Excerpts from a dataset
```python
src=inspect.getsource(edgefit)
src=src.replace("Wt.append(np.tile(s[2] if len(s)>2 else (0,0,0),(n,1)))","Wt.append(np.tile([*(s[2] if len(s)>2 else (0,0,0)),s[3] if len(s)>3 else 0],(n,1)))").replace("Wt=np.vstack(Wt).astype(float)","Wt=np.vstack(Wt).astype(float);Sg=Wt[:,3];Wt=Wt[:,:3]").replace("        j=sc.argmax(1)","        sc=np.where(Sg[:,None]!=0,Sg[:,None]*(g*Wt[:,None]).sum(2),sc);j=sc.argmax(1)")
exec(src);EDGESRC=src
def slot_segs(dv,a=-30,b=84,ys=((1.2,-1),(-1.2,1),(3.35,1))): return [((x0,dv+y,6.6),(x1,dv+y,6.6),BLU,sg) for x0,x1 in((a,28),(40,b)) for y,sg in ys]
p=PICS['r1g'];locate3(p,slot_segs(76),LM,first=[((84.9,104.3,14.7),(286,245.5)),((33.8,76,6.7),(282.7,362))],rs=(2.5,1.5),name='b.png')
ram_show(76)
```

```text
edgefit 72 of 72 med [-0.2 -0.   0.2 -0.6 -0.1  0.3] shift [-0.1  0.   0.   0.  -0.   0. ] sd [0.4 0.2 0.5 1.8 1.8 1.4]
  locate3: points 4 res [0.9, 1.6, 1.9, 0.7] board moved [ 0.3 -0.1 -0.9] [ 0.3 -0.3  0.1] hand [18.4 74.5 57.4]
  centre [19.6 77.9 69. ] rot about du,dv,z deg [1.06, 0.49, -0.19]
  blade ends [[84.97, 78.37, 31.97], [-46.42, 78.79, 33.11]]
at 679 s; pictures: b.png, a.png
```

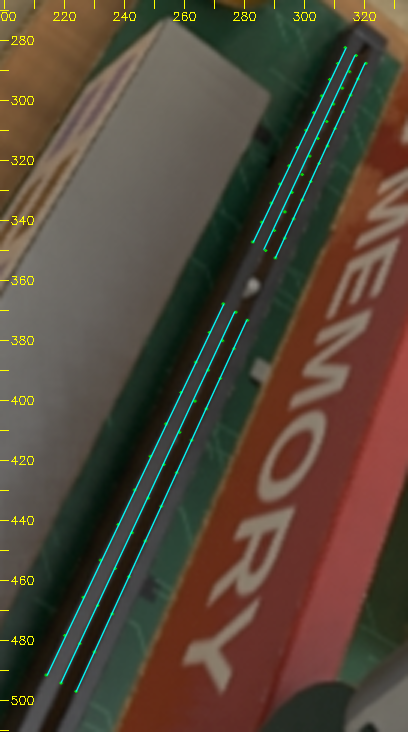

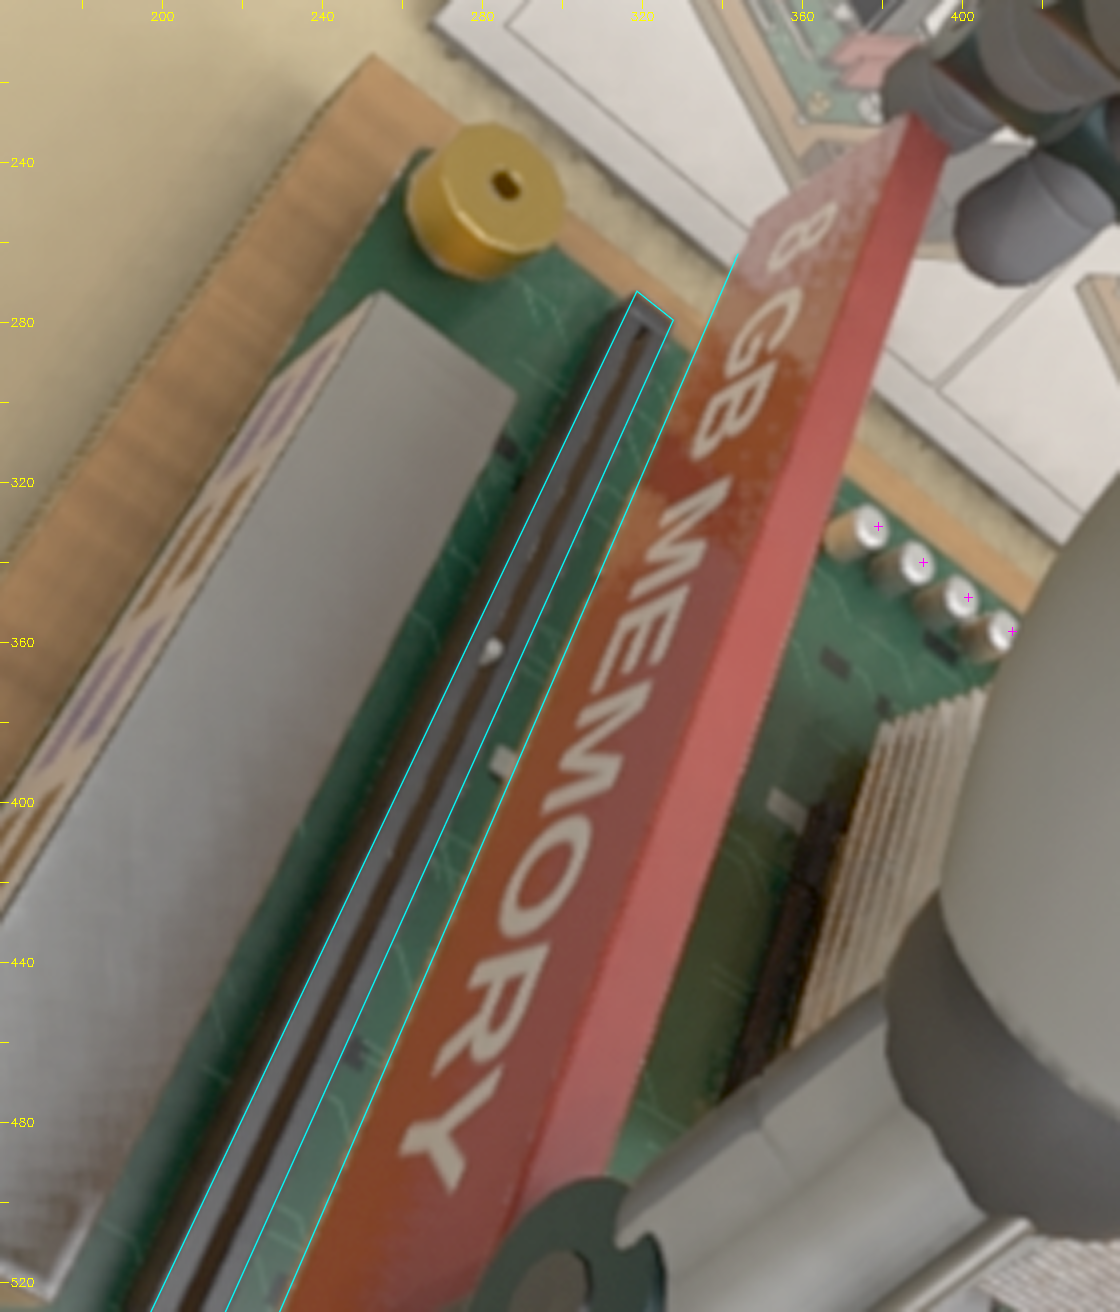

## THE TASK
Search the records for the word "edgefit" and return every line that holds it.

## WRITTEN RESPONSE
src=inspect.getsource(edgefit)
edgefit 72 of 72 med [-0.2 -0.   0.2 -0.6 -0.1  0.3] shift [-0.1  0.   0.   0.  -0.   0. ] sd [0.4 0.2 0.5 1.8 1.8 1.4]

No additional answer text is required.